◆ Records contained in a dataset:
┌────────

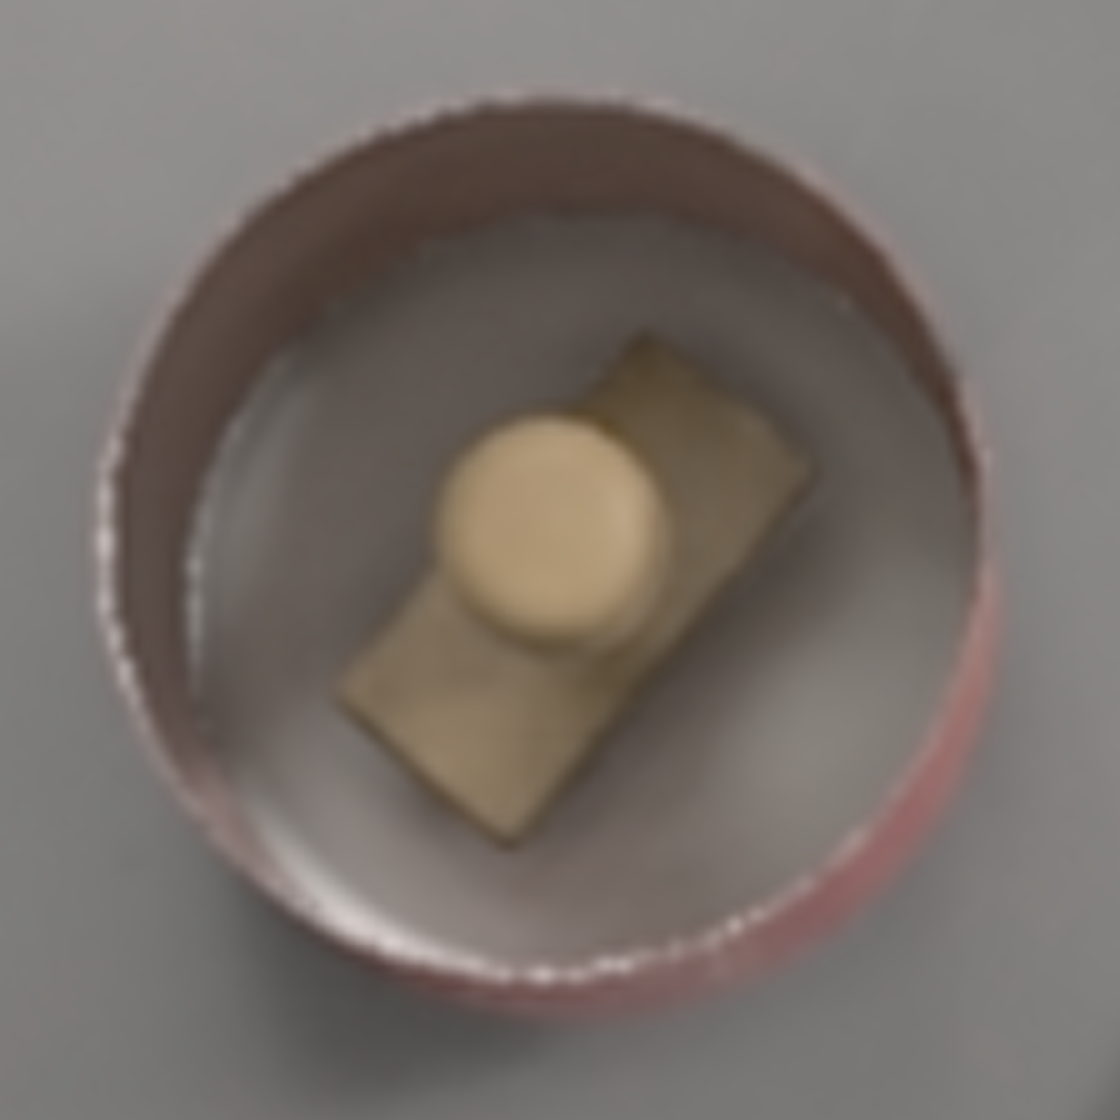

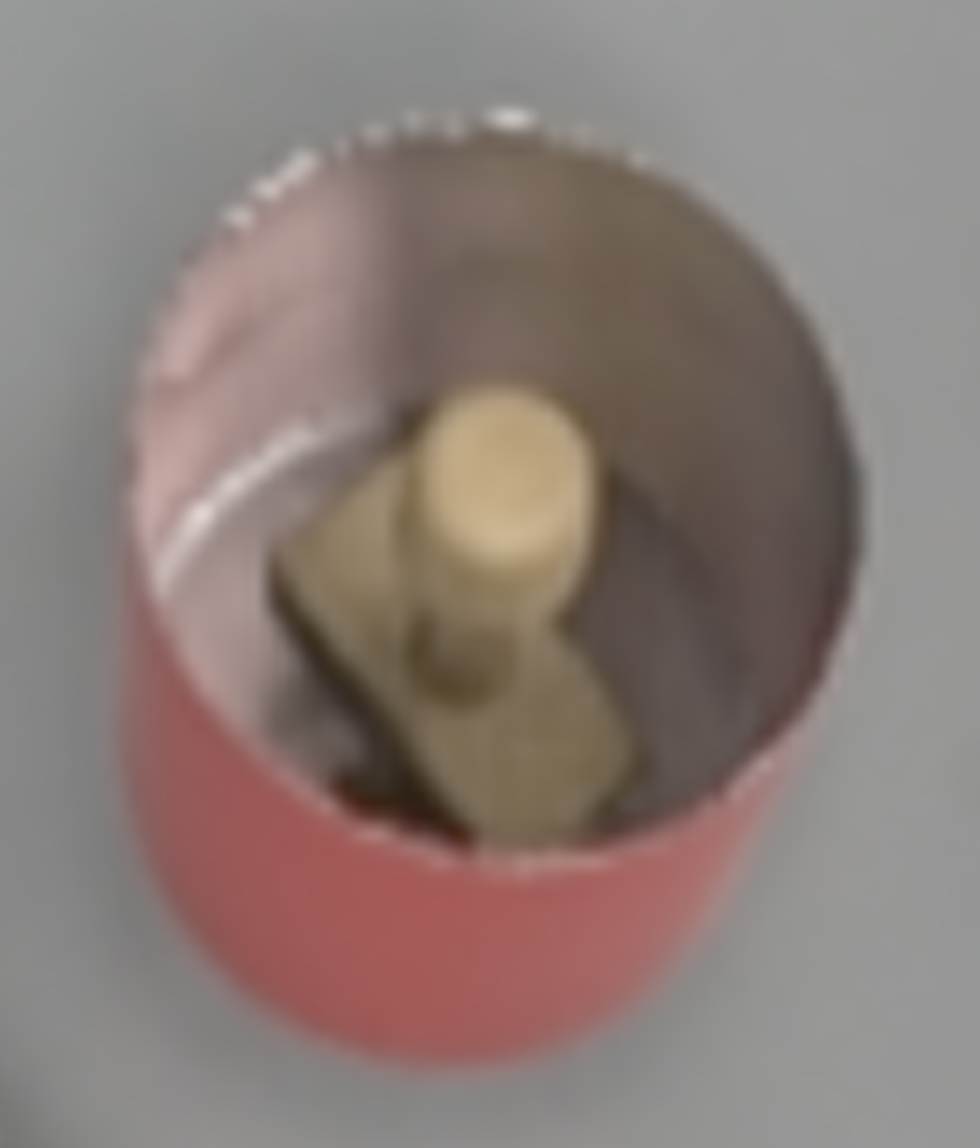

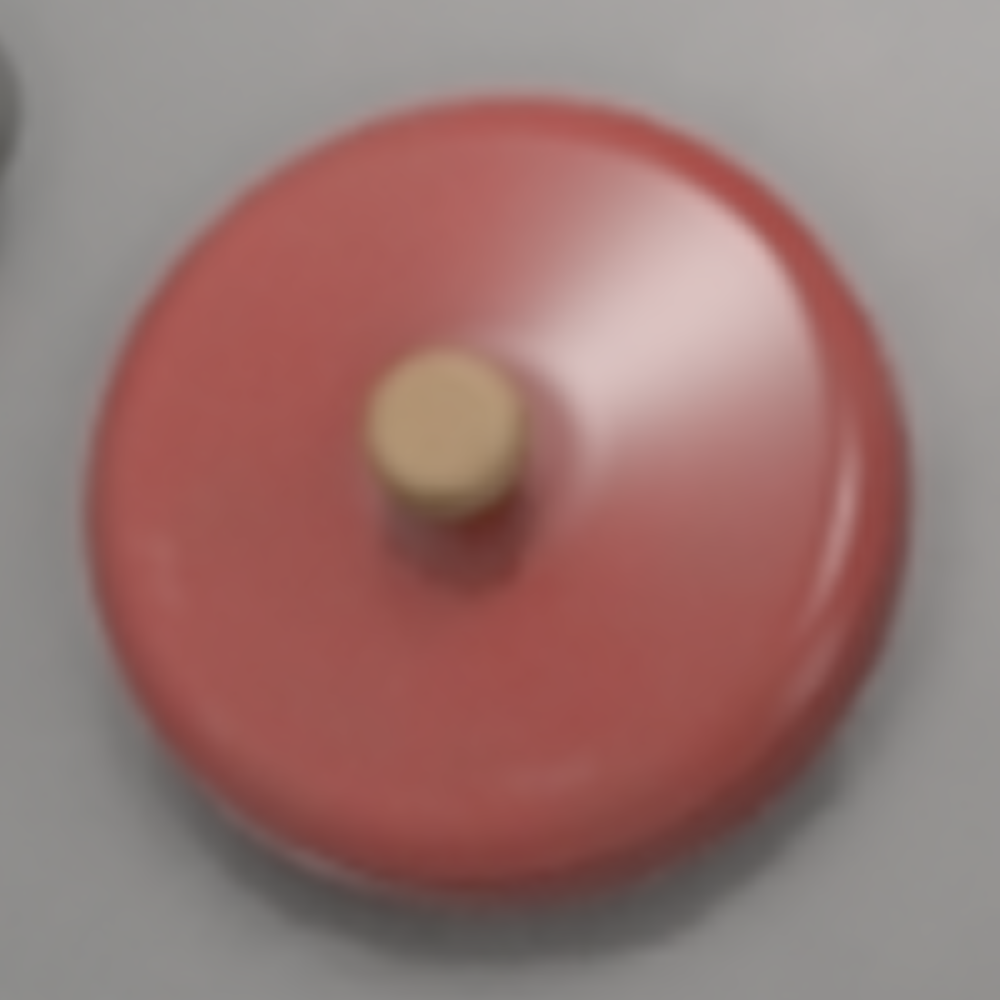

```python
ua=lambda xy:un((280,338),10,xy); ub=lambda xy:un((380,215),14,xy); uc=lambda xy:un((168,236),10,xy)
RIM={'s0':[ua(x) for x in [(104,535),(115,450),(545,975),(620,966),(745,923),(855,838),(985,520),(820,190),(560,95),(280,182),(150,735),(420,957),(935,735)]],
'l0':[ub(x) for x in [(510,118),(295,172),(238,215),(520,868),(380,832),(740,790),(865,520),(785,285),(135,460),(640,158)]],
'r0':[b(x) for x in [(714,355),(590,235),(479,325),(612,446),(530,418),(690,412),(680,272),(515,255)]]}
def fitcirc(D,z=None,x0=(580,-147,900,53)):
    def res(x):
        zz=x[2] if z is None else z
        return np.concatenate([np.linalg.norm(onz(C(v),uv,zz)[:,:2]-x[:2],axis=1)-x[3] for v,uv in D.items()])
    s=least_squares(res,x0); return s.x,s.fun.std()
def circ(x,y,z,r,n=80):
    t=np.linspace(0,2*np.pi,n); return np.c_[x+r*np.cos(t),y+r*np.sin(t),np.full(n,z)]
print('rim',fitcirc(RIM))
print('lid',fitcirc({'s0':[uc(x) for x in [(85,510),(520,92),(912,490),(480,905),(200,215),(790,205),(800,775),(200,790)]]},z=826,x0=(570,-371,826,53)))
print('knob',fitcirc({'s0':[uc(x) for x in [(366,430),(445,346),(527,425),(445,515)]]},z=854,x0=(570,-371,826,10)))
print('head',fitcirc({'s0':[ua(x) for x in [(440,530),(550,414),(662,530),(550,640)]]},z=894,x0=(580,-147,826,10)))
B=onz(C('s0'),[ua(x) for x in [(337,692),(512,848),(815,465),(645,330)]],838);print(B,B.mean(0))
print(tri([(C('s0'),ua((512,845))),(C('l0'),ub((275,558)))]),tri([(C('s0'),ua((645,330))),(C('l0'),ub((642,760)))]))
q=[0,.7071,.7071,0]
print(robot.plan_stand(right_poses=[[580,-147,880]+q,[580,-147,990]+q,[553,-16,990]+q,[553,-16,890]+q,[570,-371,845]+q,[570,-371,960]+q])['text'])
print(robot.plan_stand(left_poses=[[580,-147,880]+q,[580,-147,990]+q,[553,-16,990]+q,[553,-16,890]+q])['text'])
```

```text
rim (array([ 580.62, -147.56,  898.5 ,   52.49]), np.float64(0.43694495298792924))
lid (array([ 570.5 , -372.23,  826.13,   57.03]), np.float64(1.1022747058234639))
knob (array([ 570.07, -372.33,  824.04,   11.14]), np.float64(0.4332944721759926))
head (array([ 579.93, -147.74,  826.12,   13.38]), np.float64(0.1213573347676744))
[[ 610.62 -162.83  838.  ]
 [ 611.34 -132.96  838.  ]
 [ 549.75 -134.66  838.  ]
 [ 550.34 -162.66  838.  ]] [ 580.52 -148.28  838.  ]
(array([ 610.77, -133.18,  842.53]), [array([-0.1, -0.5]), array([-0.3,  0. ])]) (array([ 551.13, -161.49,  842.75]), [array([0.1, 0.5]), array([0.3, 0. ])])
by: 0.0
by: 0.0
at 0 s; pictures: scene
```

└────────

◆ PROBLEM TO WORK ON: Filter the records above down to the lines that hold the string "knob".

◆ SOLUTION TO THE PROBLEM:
print('knob',fitcirc({'s0':[uc(x) for x in [(366,430),(445,346),(527,425),(445,515)]]},z=854,x0=(570,-371,826,10)))
knob (array([ 570.07, -372.33,  824.04,   11.14]), np.float64(0.4332944721759926))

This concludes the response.